Poor Razor! By talking so enthusiastically, he began to lose the directorship of the Intelligence Service that he had trained for at West Point.

“Bring him here, give him a job where I can watch him,” Trujillo ordered.

That was how the awkward, unprepossessing figure with the perpetually darting eyes had appeared in the corridors of the National Palace. He occupied a low-level position in the Office of Information. Trujillo studied him at a distance. From the time he had been very young, in San Cristóbal, he had followed those intuitions which, after a simple glance, a brief chat, a mere allusion, made him certain a person could be useful to him. That was how he chose many of his collaborators, and he hadn’t done too badly. For several weeks Johnny Abbes García worked in an obscure office, under the direction of the poet Ramón Emilio Jiménez, along with Dipp Velarde Font, Querol, and Grimaldi, writing supposed letters from readers to “The Public Forum” in the paper
El Caribe
. Before putting him to the test, he waited for a sign, not knowing exactly what form it would take. It came in the most unexpected way, on the day he saw Johnny Abbes in a Palace corridor conversing with one of his ministers. What did the meticulous, pious, austere Joaquín Balaguer have to talk about with Razor’s informant?

“Nothing in particular, Excellency,” Balaguer explained when it was time for his ministerial meeting. “I did not know the young man. When I saw him so absorbed in his reading, for he was reading as he walked, my curiosity was piqued. You know how much I love books. I could not have been more astonished. He cannot be in his right mind. Do you know what he was enjoying so much? A book about Chinese tortures, with photographs of those who had been decapitated and skinned alive.”

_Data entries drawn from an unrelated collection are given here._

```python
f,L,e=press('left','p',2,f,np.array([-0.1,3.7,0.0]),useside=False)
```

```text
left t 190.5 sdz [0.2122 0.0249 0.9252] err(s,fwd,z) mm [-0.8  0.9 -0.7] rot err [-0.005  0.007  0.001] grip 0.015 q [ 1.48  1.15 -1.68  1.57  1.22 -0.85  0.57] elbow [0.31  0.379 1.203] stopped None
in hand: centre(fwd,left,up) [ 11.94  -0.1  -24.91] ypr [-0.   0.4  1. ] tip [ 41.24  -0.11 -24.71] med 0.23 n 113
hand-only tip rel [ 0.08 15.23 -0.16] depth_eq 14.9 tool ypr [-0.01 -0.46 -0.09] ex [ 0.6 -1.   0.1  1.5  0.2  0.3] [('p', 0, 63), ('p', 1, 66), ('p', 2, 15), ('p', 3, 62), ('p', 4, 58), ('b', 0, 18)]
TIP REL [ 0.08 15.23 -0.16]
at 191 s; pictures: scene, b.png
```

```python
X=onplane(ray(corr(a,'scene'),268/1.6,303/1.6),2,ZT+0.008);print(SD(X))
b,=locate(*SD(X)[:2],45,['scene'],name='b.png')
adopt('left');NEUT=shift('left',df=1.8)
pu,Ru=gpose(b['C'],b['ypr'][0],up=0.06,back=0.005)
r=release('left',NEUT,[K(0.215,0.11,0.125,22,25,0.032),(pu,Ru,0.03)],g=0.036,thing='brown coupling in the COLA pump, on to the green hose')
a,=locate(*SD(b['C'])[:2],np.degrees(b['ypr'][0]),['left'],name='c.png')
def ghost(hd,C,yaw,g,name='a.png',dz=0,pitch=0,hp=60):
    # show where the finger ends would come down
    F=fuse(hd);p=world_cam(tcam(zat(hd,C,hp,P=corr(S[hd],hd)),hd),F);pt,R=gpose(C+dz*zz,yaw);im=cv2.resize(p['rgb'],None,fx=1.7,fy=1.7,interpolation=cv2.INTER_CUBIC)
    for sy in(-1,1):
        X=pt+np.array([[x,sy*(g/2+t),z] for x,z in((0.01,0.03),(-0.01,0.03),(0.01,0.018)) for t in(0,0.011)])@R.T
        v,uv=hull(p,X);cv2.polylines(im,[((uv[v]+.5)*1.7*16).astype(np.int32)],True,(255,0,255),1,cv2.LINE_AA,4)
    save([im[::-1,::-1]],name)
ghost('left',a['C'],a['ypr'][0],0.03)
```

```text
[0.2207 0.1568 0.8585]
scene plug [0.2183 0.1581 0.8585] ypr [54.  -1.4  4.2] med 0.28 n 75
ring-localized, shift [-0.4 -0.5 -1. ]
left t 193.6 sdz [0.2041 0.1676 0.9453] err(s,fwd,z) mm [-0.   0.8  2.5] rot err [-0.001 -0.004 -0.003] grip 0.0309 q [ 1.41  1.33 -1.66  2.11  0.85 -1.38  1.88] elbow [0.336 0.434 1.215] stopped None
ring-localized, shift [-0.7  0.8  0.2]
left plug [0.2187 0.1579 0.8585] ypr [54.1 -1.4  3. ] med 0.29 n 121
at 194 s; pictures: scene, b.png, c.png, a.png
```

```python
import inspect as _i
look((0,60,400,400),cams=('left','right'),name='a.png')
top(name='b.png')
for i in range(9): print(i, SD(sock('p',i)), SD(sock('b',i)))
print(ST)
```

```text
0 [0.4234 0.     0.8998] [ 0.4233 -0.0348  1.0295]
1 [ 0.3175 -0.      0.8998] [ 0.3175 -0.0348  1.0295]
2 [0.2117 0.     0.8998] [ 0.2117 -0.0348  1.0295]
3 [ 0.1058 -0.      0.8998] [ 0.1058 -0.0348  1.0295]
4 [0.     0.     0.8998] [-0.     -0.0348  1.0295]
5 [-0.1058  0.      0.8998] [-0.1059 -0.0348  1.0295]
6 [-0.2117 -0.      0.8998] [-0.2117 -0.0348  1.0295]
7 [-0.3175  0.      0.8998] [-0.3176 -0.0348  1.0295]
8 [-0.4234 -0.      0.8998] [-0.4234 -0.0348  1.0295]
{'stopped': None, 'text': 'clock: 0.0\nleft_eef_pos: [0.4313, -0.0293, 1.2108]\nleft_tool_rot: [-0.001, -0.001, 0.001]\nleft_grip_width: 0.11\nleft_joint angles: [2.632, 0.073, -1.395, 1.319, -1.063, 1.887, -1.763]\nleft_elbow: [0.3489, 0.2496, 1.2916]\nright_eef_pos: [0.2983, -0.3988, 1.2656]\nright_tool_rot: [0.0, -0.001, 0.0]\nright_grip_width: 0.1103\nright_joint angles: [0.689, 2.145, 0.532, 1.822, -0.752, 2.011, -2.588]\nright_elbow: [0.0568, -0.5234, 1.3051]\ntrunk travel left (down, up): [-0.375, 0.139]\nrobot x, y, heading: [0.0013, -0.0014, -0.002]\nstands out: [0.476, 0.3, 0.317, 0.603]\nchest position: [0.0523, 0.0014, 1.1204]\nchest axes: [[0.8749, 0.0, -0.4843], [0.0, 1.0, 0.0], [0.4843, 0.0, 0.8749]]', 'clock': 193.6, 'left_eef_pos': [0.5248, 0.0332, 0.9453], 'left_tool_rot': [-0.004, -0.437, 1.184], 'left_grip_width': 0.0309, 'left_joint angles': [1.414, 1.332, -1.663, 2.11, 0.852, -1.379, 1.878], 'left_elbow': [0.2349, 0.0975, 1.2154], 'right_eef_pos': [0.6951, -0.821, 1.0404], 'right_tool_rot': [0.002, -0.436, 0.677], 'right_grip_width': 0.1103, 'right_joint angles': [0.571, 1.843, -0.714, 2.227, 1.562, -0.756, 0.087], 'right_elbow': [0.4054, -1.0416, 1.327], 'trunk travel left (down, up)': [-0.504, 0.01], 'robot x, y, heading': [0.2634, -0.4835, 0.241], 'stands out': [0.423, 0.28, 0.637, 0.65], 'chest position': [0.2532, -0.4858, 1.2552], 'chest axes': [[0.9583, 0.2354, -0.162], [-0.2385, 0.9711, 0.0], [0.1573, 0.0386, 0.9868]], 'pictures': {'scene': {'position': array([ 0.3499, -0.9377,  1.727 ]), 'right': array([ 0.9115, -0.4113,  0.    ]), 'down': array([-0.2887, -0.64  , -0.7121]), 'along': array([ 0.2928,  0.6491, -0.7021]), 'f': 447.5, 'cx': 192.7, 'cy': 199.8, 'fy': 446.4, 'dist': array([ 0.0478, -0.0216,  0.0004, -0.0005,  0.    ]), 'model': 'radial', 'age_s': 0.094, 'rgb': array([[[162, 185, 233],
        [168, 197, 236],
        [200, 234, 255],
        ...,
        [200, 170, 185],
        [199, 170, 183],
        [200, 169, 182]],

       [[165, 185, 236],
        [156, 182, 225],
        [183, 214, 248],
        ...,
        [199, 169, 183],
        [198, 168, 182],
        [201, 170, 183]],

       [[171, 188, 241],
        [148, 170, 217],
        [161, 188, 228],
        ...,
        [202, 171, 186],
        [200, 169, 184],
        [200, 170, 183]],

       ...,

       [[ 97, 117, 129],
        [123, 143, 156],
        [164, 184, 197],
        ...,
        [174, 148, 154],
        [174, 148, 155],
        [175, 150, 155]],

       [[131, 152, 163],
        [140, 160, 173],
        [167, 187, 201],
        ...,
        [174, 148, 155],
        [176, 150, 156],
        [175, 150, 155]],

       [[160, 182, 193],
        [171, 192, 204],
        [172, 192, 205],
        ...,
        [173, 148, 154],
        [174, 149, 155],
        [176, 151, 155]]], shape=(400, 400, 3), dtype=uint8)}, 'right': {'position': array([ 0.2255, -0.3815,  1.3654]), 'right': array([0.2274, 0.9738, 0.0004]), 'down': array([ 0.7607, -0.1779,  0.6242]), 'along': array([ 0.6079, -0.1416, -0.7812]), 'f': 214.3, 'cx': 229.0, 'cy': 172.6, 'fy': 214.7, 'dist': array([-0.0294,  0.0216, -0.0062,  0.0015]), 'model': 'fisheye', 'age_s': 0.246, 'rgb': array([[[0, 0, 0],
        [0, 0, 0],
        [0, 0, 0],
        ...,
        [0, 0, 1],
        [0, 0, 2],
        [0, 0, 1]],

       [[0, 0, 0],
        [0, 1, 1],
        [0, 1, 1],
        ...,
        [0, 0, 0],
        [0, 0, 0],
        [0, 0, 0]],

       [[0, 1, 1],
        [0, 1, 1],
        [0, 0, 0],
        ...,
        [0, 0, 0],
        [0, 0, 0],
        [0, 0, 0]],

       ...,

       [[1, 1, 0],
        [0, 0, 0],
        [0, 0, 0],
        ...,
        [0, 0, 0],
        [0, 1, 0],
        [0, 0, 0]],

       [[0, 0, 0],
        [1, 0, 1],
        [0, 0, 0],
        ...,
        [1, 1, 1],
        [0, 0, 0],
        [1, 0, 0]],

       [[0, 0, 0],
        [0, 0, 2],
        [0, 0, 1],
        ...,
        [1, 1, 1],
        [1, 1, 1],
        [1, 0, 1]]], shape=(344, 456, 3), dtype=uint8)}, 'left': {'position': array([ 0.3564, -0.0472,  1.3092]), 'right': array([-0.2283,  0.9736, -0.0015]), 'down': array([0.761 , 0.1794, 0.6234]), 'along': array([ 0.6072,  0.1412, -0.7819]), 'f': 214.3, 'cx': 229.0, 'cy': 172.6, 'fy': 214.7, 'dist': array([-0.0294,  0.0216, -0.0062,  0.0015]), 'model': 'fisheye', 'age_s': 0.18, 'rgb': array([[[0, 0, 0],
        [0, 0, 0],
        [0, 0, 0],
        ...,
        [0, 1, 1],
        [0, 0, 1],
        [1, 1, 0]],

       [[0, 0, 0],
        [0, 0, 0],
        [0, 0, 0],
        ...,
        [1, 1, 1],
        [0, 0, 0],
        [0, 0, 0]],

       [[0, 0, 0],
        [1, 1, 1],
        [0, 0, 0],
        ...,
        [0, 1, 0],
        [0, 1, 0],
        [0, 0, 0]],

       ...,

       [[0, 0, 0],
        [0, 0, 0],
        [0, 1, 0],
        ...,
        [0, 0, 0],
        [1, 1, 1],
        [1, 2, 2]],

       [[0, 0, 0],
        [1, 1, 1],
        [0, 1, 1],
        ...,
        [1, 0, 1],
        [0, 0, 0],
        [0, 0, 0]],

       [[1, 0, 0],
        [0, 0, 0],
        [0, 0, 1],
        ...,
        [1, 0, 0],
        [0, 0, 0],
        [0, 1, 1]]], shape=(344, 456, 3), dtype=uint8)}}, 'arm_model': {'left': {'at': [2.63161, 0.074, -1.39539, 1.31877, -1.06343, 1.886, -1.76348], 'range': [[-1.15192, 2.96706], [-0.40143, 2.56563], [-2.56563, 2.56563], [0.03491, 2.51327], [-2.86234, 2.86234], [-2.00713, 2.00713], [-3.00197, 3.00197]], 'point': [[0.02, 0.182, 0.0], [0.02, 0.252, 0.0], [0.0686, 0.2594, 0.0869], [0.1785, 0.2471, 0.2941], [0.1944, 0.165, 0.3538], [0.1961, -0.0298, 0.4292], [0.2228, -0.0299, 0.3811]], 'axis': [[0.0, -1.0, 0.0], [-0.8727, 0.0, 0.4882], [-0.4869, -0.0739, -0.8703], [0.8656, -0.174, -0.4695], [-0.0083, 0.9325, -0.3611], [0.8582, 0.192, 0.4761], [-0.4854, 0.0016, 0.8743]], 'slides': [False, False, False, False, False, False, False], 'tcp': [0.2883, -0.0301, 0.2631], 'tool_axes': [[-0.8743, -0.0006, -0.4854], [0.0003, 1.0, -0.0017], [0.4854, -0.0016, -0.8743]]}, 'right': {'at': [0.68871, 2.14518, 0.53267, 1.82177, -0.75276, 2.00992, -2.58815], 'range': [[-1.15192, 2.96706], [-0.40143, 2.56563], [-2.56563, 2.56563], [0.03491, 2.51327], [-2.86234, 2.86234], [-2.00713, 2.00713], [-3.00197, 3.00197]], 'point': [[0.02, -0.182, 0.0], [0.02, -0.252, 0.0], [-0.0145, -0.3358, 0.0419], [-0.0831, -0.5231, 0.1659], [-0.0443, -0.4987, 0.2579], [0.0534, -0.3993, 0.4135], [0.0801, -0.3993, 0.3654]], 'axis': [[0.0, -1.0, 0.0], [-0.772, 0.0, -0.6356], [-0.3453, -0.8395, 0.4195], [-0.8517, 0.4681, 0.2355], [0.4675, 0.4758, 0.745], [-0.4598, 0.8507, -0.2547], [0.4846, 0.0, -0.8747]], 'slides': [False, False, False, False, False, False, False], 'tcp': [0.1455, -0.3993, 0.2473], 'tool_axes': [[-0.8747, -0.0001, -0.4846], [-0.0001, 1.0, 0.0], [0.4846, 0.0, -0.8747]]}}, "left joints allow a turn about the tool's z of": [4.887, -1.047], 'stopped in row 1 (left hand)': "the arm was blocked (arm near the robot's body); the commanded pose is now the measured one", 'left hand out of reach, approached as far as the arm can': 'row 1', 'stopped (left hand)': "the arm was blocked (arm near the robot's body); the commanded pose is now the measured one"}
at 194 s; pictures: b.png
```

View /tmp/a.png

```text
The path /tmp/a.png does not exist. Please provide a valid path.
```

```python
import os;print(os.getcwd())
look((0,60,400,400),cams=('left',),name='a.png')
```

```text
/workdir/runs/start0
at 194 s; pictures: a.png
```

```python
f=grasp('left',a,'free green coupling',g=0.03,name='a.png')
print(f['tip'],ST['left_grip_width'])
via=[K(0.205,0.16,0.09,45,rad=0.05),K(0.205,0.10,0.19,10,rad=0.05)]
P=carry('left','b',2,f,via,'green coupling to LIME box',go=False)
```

That night he sent for him. Abbes seemed so overwhelmed—with joy, fear, or both—by the unexpected honor that he could hardly get the words out when he greeted the Benefactor.

“You did good work in Mexico,” he said in the sharp, high-pitched voice that, like his gaze, had a paralyzing effect on his interlocutors. “Espaillat told me about it. I think you can take on more serious tasks. Are you interested?”

“Anything Your Excellency desires.” He stood motionless, his feet together, like a student in front of his teacher.

“Did you know José Almoina in Mexico? A Galician who came here with the Republican exiles from Spain.”

“Yes, Excellency. I mean, only by sight. But I did know many people in the group he meets with in the Café Comercio. They call themselves ‘Dominican Spaniards.’”

“This individual published a book attacking me,
A Satrapy in the Caribbean
, that was paid for by the Guatemalan government. He used an alias, Gregorio Bustamante. Then, to throw us off the track, he had the gall to publish another book in Argentina,
I Was Trujillo’s Secretary
, and this time he used his own name and praised me to the skies. That was several years ago, and he feels safe there in Mexico. He thinks I’ve forgotten that he defamed my family and the regime that fed him. There’s no statute of limitations on crimes like that. Do you want to take care of it?”